Beginnen wir mit dem Herzstück: Unter der extrem langen Haube der Corvette ZR1 sitzt ein 6,2-Liter-V8-LT5-Motor mit Kompressoraufladung. Er ermöglicht die gewaltige Leistung von 765 PS und 969 Newtonmeter Drehmoment. Und ja, ihr habt richtig gelesen: Siebenhundertfünfundsechzig, Neunhundertneunundsechzig.

Ermöglicht werden diese abstrusen Daten durch einen 52 Prozent größeren Kompressor, eine verbesserte Kompressorkühlung und ein sogenanntes "Dual-Fuel-Injection"-System. Bei Letzterem handelt es sich um ein neues Dual-Einspritzsystem, das Kraftstoff nicht nur direkt in den Zylinder, sondern auch in den Ansaugtrakt einspritzt, was im Umkehrschluss bedeutet: Die neue ZR1 wird Flammen werfen wie die Haustiere von Khaleesi.

Um das Aggregat kühlen zu können, musste extra eine neue Carbon-Haube entwickelt werden. Angetrieben werden traditionell nur die Hinterräder. In Sachen Getriebe kommt es allerdings zu einem Novum: Erstmals ist die ZR1 nämlich mit einer Achtgang-Automatik und Schaltwippen am Lenkrad erhältlich. Die serienmäßige Getriebeoption ist hingegen eine manuelle Siebengang-Box. Warum nicht die neue Zehngang-Automatik aus dem Camaro ZL1? Hat nicht reingepasst. Schwamm drüber.

Natürlich kriegt das Corvette-Flaggschiff auch eine Reihe aerodynamischer Verbesserungen. Man hat die Wahl zwischen zwei Paketen mit einem kleineren und einem größeren, einstellbaren Flügel. Wenn die maximale Höchstgeschwindigkeit von knapp 340 km/h ein Thema ist, muss das serienmäßige "Low Wing"-Paket montiert sein. Schon hier gibt es bis zu 70 Prozent mehr Abtrieb als bei der Z06.
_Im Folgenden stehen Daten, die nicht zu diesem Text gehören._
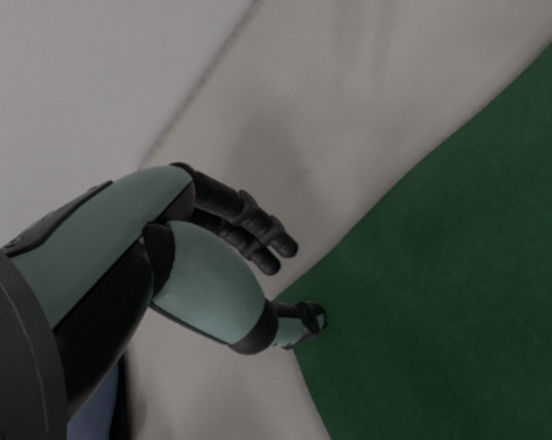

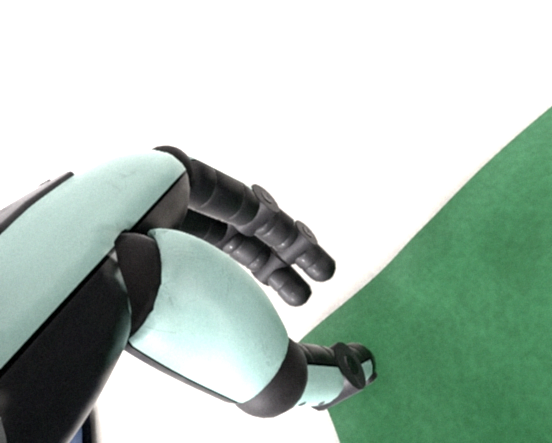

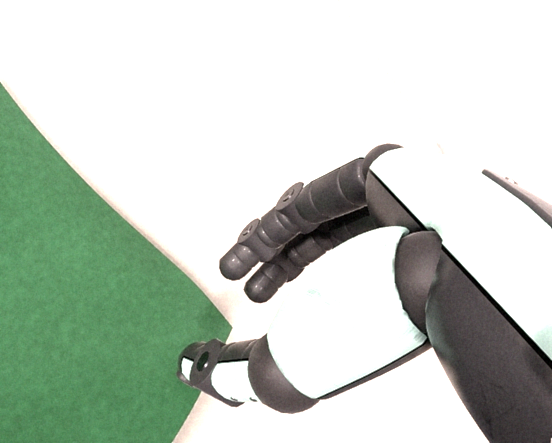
Wenn es euch jedoch nach richtig ordentlich Abtrieb lüstet (und zwar bis zu 431 Kilogramm), dann solltet ihr in das "High Wing"-Setup investieren. Mit dabei sind dann außerdem ein Frontsplitter, ein adaptives Fahrwerk und Michelin-Pilot-Sport-Cup-2-Gummis.
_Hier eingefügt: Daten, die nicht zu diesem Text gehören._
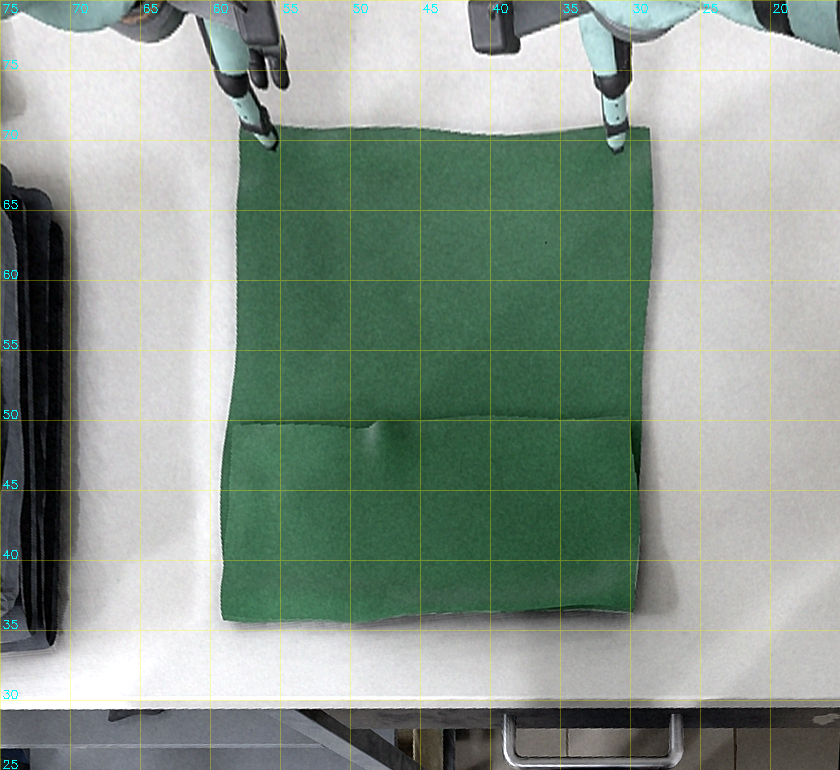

Wer noch tiefer in die Tasche greifen will, kann das neue "Sebring Orange Design"-Paket bestellen. Es stattet die ZR1 mit orangefarbenen Akzenten und einem Lack namens "Sebring Orange Tintcoat" aus. Immer dabei: Eine noch viel aggressivere Optik als bei der ohnehin schon reichlich aggressiven normalen C7 sowie jede Menge kleine Carbon-Teilchen an allen Ecken und Enden des Autos.
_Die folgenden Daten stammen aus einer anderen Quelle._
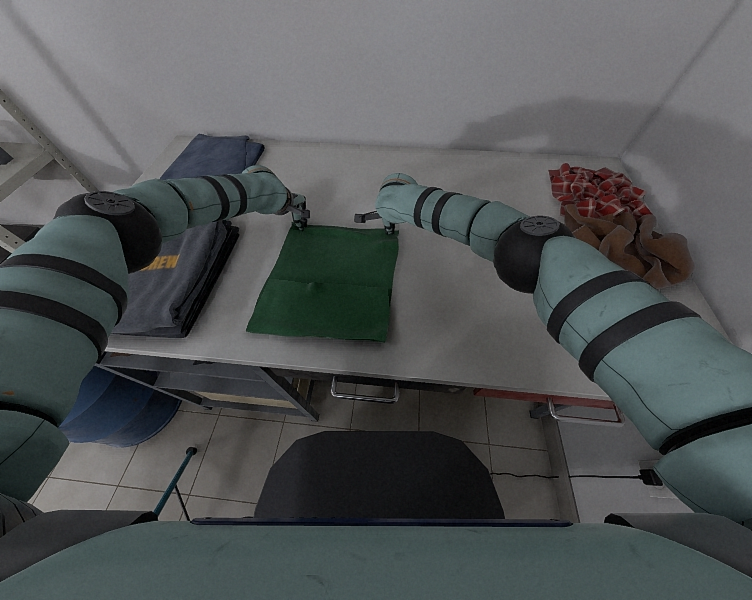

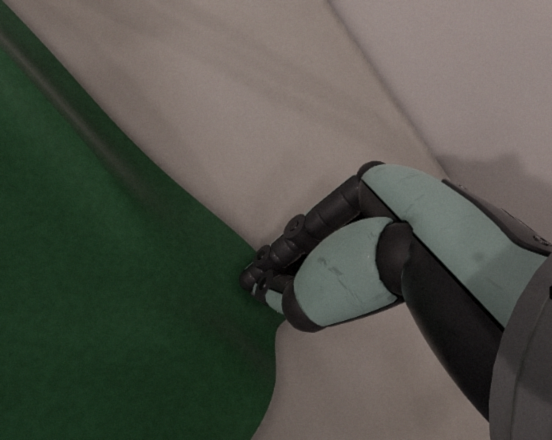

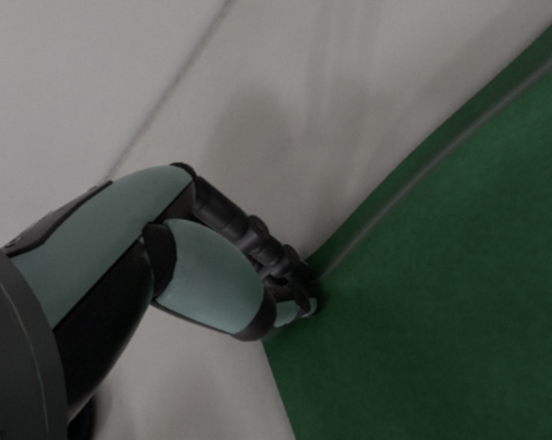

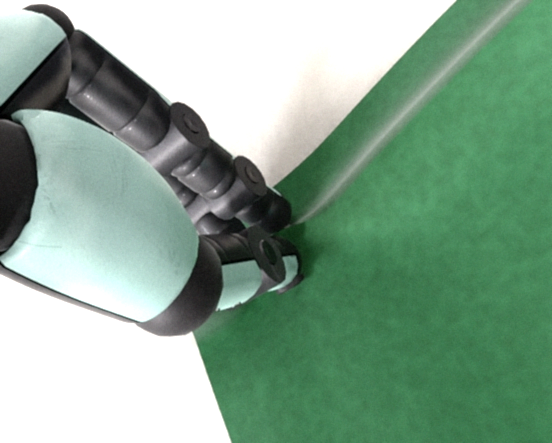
Im Innenraum setzt sich das Farbschema dann an den Gurten und den Polsternähten fort. Eine bronzefarbene Aluminiumleiste gibt es ebenfalls. Trotz des ziemlich liberalen Umgans mit Kohlefaser ist die ZR1 tatsächlich 27 Kilo schwerer geworden. Sie wiegt nun 1.655 Kilo. Aber bei all der Power sollte das ein eher kleines Problem darstellen.

Im Frühjahr 2018 soll die ZR1 auf den US-Markt kommen. Zu einer europäischen Markteinführung äußert sich Chevy noch nicht. Und auch zum Preis lässt der Hersteller noch keine Informationen durchsickern. Eine Corvette Z06 mit "nur" 659 PS kostet hierzulande mindestens 119.700 Euro. Die ZR1 wird bestimmt nicht günstiger werden. Viel entscheidender ist aber: Ist die neue ZR1 endlich in der Lage, Europas Beste zu schlagen? Damit meinen wir natürlich den Porsche GT2 RS und seine heroische Ring-Performance. Nun, zumindest wurde die ZR1 zuletzt auffallend häufig bei Tests auf der Nordschleife erwischt.